Convincing other colleagues to use R in the classroom
My experience has been that young faculty come in knowing about, and often using R. Graduate programs in many disciplines (Poli Sci, Linguistics, Biology,...) are exposing their students to R. Older faculty are loathe to drop the software that they know well, and around which have developed course materials. I expect that retirements will lead to change :-) albyn
On 2013-01-18 7:44, Paula Grafton Young wrote:
Re: the post from bob at statland.org: As one of those people who uses R in introductory statistics courses, I hope that this list does not go away. I agree that most of the posts I see are off-topic but the ones that are on-topic have been helpful to me in the classroom. Perhaps a name change would be in order to avoid the confusion relayed by the previous post on reading large data sets--maybe R-sig-ClassroomTeaching or something like that to make it clearer. I do actually have a question that I hope is relevant. I chose to adopt R for all the reasons most people adopt it--open source, accurate, extensible, platform independent. I thought that I would be able to convince my colleagues in other departments to at least consider using R (with something like RKWard or another GUI).
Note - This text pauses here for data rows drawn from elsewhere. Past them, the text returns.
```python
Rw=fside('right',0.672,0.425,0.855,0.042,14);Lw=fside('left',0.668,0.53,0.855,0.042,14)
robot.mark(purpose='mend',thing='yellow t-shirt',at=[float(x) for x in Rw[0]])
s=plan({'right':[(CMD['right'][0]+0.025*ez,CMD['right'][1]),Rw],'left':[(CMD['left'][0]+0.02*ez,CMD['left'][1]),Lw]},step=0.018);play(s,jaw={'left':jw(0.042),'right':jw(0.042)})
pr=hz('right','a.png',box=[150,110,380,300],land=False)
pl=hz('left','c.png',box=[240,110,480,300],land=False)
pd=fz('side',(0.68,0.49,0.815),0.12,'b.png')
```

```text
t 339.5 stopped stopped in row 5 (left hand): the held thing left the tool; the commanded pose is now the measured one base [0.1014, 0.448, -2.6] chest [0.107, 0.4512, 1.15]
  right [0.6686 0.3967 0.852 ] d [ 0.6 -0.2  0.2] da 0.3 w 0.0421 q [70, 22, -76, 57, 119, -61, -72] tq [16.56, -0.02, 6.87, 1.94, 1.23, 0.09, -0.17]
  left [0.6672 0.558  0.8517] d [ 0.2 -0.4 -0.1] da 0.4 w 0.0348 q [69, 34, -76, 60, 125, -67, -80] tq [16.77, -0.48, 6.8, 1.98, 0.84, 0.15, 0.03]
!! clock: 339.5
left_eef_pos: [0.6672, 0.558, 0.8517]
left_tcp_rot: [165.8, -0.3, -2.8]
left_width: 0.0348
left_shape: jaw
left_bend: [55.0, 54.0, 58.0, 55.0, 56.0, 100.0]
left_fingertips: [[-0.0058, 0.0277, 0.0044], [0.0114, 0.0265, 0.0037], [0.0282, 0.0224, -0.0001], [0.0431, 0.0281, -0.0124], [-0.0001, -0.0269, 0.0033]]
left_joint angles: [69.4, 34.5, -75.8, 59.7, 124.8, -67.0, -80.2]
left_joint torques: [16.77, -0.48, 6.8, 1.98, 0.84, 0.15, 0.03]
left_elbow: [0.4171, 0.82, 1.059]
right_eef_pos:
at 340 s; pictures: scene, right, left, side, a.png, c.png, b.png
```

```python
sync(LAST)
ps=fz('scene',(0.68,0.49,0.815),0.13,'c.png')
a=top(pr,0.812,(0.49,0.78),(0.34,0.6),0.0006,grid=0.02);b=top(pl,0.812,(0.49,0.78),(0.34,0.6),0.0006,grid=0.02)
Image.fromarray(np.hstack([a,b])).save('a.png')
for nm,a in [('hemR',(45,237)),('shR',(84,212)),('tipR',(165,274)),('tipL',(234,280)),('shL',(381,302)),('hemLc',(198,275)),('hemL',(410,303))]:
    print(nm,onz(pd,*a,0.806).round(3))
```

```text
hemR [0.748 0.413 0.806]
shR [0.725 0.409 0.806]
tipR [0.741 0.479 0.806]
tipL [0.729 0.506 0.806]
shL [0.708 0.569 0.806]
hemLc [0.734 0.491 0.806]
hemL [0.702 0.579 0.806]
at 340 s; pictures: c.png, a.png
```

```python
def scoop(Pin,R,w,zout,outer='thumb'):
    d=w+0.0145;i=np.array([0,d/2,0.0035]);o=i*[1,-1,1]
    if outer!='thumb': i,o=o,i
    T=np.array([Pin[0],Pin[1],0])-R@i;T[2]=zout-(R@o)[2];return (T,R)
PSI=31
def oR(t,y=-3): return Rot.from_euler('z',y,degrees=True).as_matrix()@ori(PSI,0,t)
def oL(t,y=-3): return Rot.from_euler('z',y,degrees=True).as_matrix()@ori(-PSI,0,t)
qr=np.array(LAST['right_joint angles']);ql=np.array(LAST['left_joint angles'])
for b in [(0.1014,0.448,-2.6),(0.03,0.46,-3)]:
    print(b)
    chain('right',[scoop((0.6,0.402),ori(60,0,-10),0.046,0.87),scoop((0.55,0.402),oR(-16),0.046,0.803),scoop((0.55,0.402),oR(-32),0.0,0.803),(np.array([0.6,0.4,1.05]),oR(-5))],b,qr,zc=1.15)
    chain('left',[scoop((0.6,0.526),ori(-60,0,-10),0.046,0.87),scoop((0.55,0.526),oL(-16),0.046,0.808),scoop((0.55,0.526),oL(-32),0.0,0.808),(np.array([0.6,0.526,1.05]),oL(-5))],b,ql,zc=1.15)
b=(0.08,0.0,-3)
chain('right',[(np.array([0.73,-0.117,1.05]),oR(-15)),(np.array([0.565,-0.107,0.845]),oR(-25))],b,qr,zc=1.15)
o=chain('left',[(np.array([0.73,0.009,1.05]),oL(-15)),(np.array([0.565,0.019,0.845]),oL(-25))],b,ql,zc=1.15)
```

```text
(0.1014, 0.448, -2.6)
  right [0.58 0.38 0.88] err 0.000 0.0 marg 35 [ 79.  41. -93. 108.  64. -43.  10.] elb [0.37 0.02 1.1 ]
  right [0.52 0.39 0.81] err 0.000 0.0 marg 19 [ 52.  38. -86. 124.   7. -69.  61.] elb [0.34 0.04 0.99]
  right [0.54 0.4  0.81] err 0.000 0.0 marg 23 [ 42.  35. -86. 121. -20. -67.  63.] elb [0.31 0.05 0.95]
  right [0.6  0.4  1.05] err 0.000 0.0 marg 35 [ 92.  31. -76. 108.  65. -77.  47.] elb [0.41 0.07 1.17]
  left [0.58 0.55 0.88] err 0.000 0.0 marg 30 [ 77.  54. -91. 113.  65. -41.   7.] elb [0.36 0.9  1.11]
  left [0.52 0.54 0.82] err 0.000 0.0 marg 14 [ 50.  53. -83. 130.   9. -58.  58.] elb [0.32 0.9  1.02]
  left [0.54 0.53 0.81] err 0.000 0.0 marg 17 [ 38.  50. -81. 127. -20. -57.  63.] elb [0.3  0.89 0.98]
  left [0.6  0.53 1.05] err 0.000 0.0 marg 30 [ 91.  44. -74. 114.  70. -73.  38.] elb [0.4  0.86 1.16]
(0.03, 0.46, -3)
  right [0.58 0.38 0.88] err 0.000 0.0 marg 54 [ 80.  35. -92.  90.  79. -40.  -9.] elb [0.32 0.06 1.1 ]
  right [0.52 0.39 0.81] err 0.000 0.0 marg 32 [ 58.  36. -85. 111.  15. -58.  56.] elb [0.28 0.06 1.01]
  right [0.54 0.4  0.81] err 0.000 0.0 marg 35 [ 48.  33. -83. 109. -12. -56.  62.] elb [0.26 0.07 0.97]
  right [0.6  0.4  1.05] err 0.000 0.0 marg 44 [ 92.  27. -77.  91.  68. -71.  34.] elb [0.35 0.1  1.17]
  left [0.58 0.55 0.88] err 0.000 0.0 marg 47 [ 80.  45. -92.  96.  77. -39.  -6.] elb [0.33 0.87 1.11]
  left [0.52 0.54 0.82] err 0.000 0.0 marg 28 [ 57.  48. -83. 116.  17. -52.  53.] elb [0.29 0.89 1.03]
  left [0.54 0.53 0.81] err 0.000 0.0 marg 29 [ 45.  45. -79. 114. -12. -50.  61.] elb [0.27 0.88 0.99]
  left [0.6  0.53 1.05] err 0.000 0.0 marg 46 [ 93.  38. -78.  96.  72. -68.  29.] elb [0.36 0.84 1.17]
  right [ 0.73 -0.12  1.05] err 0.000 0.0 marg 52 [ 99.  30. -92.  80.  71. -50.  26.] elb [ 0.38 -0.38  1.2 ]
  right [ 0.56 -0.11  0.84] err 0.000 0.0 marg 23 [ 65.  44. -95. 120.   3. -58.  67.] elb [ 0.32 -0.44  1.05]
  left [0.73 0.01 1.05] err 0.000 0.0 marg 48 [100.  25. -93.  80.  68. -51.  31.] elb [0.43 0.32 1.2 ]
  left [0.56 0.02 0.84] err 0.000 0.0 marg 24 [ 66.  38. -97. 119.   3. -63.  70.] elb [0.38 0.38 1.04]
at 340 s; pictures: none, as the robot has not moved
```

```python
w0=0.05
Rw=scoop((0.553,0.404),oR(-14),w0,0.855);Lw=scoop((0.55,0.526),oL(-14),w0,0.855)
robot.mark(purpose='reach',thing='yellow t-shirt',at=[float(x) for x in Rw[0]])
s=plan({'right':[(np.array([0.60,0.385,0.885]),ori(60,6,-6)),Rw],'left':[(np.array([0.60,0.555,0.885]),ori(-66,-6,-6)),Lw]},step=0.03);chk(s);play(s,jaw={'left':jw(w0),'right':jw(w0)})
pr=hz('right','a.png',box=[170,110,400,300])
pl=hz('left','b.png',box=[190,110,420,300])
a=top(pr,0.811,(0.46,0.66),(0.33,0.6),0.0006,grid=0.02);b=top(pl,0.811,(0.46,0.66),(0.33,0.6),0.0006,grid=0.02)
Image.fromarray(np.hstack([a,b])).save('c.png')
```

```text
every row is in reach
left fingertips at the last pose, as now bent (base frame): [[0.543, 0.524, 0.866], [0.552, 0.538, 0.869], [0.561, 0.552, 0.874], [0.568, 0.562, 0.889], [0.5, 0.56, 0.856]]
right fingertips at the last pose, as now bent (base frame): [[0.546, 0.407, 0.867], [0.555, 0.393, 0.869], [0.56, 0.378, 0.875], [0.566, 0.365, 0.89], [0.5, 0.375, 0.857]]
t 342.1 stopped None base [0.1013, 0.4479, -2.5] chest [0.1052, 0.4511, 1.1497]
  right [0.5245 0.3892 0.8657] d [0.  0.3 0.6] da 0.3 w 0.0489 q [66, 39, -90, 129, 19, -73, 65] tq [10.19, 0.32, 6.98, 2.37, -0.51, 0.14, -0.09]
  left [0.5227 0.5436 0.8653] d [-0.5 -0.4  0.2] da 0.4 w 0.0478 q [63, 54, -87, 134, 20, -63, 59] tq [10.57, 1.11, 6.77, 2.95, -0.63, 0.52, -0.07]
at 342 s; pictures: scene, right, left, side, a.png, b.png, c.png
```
I have failed miserably in doing so. I've offered workshops, invited colleagues to attend the R labs for my classes, and have had minimal response (one political scientist, one ecologist). Even having students from my classes do demonstrations of phenomenal graphical representations of data sets didn't convince colleagues to even download R (except for again, the political scientist; the ecologist already had it). I teach at a very small college with a very small IT budget and no departmental budgets for software. The sociologists, economists and business administration faculty won't let go of SPSS n the classroom; the biology faculty use Excel and SPSS, with the exception of the ecologist mentioned previously; the psychology faculty will only use calculators and tables. So, what I would like to hear from some of you at other institutions is what can I do to convince/encourage my colleagues in other departments to adopt R and save our institution a significant amount of money in licensing? Thank you in advance for your insights and advice. --- Dr. Paula Grafton Young Associate Professor of Mathematics Chair, Curriculum Committee, 2011 - 2013 Chair, Strategic Planning Steering Committee, 2012 - 2013 paula.young at salem.edu 336.721.2747 (O) 336.721.2653 (F) <http://www.facebook.com/SalemCollege><http://www.twitter.com/SalemCollege> On Fri, Jan 18, 2013 at 10:12 AM, Bob <bob at statland.org> wrote:
I am one of the people who lobbied for the creation of this list
long
ago. I am not sure R is a great choice for a first course in
statistics, but I thought that if someone chose to use it, then they
and their students might need all the help they could get to make it
easier for the class. But right from the beginning, the bulk of the
posts to the list were like this latest one quoted below --
questions
about how to do something with R that has no obvious connection to
pedagogy or to using R in a first course. This means that those of
us
interested in the actual topic of this list get lots of off-topic
messages, while those who post the messages reach only a small
audience that may not be interested in their question. Some off
topic
posts are answered, some ingnored, and some posters get redirected
(even scolded) toward a more appropriate list. I see only losers in
this process.
So my question is whether this list really serves any useful
purpose,
or does it just siphon off queries that should have gone elsewhere?
Those who post those queries would be likely to get an answer, and
get
it sooner, if they posted to an appropriate list in the first place.
My own answer is that this list is not useful at the present time.
Possibly in the future more people will be interested in R for an
introductory course and then they might be glad if this list were
still alive, but so far...
So I am wondering what others on the list think.
Here's the official description of this list.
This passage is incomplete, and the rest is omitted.